Он попытался сесть, но люди вокруг удерживали его. Евгенидис рвался изо всех сил. Кто-то отшатнулся в сторону, задетый острым крюком. Кто-то, менее чувствительный, пытался прижать к кровати другую руку царя, но испугался, взглянув ему в лицо.
— Мои швы, мои швы! — кричал врач.
— Ваше Величество, Ваше Величество!
— К черту твои стежки, — рычал царь. — Пустите меня.
Почти освободившись, он сел на кровати, но еще больше людей навалилось на него, прижимая к подушкам. Все вокруг кричали. Кто-то упал на край постели, удерживая дрыгающиеся царские ноги. Врач опять закричал, что вся его работа сейчас пропадет.
Костис не предвидел для себя ничего хорошего, если ему придется вступить в ближний бой. Он наблюдал, как Орнон шагнул вперед, схватил одного из борющихся людей за волосы и резко дернул его назад. Человек сел на пол, а Орнон вступил в освободившееся пространство у царской постели. Он положил ладонь с широко растопыренными пальцами на царский лоб и с усилием уложил Евгенидиса на подушку. Не отрывая руки от лица царя, он наклонился и заорал прямо ему в ухо:
— С царицей все в порядке!
Евгенидис затих. Люди вокруг кровати замерли.
— Ирина? — Позвал царь.
— Она упала в обморок. Вот и все, — сказал Орнон уже тише. — Здесь много крови. Она женщина и расстроилась. Это нормальная реакция.

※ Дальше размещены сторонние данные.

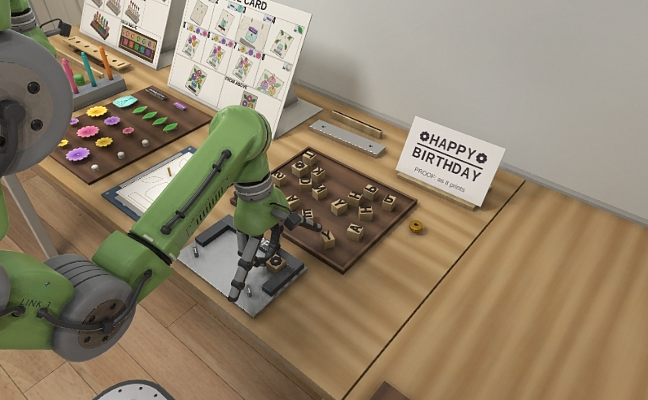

Костис посмотрел на женщину в своих объятиях. У нее было имя. Ее звали Ирина. Он никогда не думал, что у нее может быть какое-то имя кроме Аттолии, но, конечно, она тоже была человеком до того, как стать царицей. Держа ее на руках, он с удивлением почувствовал, что она может оказаться не просто человеком, но и женщиной. Костису вдруг стало невыносимо неловко, и он вздохнул с облегчением, когда Иларион поднял ее на руки и понес в комнату телохранителей. Ее служанки поспешили за ней, кудахча на ходу, словно стая встревоженных кур.
Костис поднялся на ноги.
Евгенидис беспокойно крутился на кровати.
— Расстроилась при виде крови? — спросил он. — Только не моя жена, Орнон.

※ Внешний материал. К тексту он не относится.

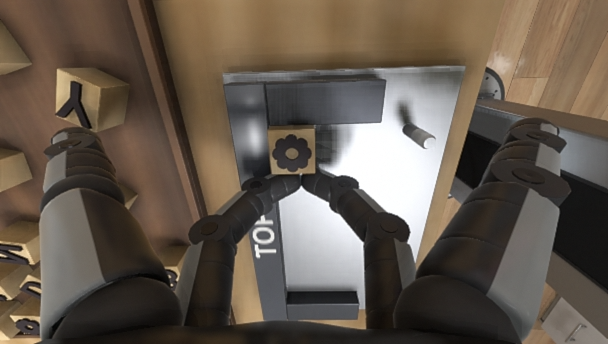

— Вашей крови, — заметил посол.
Евгенидис посмотрел на свой крюк и перестал спорить.
— Да, — сказал он.
Казалось, он погрузился в воспоминания. В комнате было тихо. Костис неожиданно для самого себя пришел к новому взгляду на царицу и царя. Он знал, что со всеми остальными происходит то же самое. За исключением, пожалуй, одного врача, который держал иглу с нитью в поднятой руке и с нетерпением ждал разрешения продолжить свое занятие.
— Приступай, — сказал царь.
Казалось, он вряд ли заметил вонзившуюся в его тело иглу. Он смотрел в сторону двери на царицу, но говорил, обращаясь к послу Эддиса.

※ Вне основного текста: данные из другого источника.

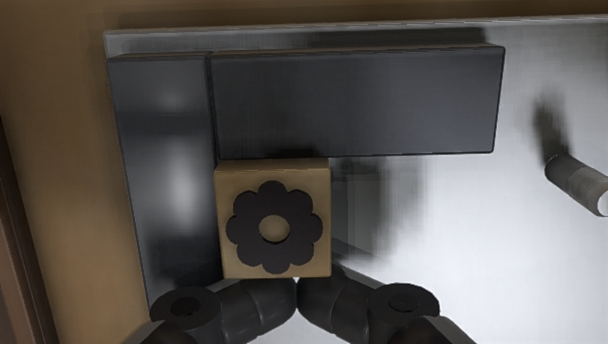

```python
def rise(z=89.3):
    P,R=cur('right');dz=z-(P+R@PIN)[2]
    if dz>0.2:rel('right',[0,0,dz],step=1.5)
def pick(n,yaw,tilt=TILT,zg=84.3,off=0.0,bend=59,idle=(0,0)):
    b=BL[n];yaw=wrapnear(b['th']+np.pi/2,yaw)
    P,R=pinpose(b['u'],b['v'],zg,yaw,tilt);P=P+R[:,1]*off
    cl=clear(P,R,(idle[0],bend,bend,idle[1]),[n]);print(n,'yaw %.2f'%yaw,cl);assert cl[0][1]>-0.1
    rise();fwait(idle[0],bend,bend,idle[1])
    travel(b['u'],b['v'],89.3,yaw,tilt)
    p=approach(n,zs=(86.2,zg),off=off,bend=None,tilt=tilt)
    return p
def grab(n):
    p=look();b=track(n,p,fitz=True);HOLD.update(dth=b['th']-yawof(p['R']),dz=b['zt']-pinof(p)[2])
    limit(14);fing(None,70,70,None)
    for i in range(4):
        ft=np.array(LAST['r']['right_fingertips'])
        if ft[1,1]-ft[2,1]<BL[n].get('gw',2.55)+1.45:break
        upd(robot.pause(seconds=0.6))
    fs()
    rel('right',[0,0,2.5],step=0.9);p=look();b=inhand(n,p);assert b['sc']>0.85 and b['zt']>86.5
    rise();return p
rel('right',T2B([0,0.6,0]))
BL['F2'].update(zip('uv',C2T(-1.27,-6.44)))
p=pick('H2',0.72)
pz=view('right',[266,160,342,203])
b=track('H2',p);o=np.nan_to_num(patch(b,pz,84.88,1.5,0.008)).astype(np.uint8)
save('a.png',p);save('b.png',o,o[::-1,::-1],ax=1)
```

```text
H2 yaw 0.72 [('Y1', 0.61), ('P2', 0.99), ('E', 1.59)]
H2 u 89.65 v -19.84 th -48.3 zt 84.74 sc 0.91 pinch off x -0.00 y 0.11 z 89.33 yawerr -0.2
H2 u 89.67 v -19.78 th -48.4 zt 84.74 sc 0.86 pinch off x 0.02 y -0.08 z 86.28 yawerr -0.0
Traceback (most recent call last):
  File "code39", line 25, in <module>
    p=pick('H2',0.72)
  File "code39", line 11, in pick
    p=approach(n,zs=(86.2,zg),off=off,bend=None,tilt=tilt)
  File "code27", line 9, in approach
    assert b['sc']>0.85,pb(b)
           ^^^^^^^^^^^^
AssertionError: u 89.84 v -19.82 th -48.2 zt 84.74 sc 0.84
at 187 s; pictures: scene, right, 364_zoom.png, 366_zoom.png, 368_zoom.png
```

— Думаю, Орнон, в дальнейшем я буду слушаться моего врача.
Глава 10
— Ваше Величество, — прошептал Костис.
Евгенидис открыл глаза и повернул голову на подушке. Костис стоял на коленях возле кровати. В комнате было темно, лишь узкая полоса света падала из приоткрытой двери в комнату охраны, где стояли на посту бдительные гвардейцы. Они позволили Костису беспрепятственно войти в спальню царя, словно он был прозрачным. Они знали, зачем он здесь.
Царь моргнул.
— Ваше Величество, простите, что разбудил вас, но думаю, что только вы сможете помочь.
— Который час? — хрипло спросил царь.
— Час собаки, час до рассвета.
— Да уж, — пробормотал царь. — Ох, рано встает охрана…
— Ваше Величество, она прикажет казнить их всех.
— Всех, это кого? — его глаза блестели от лихорадки.